Question

How do I find the equation for this curve in its final position? The graph of \[y=\sin x\] is shifted a distance of \[\dfrac{\pi }{4}\] to the right, reflected in the X-axis, then translated one unit upward.

Answer 1

Hint: We have with us the equation \[y=\sin x\]. We will go step wise here. Firstly, we have our position shifted towards the right by a distance of \[\dfrac{\pi }{4}\], that means we will have the graph with the equation as \[y=\sin \left( x-\dfrac{\pi }{4} \right)\]. Now, it is reflected in the X-axis, that is, now the graph gets shifted to the negative Y-axis direction. Now, when we translate one unit upward, we will add positive 1 to the equation we get. Hence, we will have the equation for the given curve.

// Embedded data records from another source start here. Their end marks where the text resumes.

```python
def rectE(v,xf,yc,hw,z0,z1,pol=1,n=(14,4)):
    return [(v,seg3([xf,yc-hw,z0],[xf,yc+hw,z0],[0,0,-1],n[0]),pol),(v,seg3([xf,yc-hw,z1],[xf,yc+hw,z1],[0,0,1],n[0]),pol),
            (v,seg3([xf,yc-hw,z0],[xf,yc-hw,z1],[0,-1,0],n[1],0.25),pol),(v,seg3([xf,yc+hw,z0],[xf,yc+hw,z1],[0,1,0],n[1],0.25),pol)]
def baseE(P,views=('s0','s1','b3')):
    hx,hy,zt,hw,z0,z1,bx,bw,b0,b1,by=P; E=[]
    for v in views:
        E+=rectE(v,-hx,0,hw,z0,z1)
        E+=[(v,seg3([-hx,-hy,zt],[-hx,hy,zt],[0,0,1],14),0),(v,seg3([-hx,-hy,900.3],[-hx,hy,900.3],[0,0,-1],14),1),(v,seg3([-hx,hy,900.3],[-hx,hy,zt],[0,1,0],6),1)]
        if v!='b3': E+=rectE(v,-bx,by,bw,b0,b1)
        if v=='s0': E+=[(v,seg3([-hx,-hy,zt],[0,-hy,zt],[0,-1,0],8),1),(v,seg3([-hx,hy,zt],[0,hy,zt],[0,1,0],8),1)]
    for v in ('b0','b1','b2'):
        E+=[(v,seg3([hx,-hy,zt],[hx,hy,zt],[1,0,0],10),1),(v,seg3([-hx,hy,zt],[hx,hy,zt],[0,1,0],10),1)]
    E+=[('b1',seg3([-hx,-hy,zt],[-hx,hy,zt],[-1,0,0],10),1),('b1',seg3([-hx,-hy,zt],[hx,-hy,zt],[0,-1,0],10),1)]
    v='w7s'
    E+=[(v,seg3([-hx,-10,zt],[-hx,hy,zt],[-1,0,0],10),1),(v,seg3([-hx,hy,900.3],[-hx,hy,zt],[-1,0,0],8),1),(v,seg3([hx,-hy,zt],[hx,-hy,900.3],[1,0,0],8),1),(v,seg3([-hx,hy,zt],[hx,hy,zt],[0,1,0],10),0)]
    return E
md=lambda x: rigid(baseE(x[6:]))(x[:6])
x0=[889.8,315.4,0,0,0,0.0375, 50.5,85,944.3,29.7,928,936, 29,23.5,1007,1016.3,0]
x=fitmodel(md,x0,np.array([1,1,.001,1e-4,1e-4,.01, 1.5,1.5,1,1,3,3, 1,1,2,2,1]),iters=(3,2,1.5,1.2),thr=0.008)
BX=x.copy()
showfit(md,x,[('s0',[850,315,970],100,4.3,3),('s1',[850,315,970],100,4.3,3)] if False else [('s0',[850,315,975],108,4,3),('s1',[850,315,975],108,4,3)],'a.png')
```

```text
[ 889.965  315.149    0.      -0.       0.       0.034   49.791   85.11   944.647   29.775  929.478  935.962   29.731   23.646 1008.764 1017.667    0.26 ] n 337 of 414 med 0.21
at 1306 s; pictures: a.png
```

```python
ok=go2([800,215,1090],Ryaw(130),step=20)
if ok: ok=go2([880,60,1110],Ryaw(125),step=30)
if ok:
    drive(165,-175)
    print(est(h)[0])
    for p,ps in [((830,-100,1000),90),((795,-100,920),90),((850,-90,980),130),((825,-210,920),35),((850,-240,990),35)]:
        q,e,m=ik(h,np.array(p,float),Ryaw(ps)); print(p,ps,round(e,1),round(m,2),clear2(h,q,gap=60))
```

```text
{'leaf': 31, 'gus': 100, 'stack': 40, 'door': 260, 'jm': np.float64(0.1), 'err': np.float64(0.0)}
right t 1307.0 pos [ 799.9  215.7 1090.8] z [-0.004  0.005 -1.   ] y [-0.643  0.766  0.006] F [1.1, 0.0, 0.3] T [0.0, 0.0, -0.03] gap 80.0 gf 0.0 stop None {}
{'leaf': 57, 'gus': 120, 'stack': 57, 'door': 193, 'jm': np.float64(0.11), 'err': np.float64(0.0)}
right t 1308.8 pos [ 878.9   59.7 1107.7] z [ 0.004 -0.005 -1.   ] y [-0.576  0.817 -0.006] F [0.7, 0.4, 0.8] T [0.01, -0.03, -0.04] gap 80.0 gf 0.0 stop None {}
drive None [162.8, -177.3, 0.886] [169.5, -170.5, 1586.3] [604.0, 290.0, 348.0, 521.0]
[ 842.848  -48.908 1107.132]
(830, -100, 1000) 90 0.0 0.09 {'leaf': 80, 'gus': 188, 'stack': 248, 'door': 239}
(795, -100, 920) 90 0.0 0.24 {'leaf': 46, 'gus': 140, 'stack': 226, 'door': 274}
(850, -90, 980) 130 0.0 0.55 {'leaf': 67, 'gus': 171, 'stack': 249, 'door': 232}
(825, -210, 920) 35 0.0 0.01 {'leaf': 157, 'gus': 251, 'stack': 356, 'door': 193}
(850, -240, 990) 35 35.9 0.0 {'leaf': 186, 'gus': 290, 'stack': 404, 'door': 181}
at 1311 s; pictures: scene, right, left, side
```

Complete step by step answer:
According to the question given to us, we are given an equation of the graph which is, \[y=\sin x\].
Now, we are given certain statements which we have to write in the equation form.
Firstly, we have the equation of the line as,
\[y=\sin x\]-----(1)
Now, the question says that we have shifted the equation to the right by a distance of \[\dfrac{\pi }{4}\]. So, we will subtract x by that many factor, that is, we will have,
\[y=\sin \left( x-\dfrac{\pi }{4} \right)\]-----(2)
Next, we have reflected the given function in the X-axis, so we get the function in the negative Y-axis and so we will multiply the function by -1, and we get the function as,
\[y=-\sin \left( x-\dfrac{\pi }{4} \right)\]----(3)
Next, we have to translate one step or one unit upwards, so we get the function as,
\[y=-\sin \left( x-\dfrac{\pi }{4} \right)+1\]

Therefore, the equation of the curve in the final position is \[y=-\sin \left( x-\dfrac{\pi }{4} \right)+1\].

Note: : In the equation (2), we have moved towards to the right direction yet still we wrote \[x\] as \[x-\dfrac{\pi }{4}\], this is because when we translated the function in the right direction we have already added bits to the \[x\], so in order to plug in a 0, we will naturally have to subtract the bits that we had added.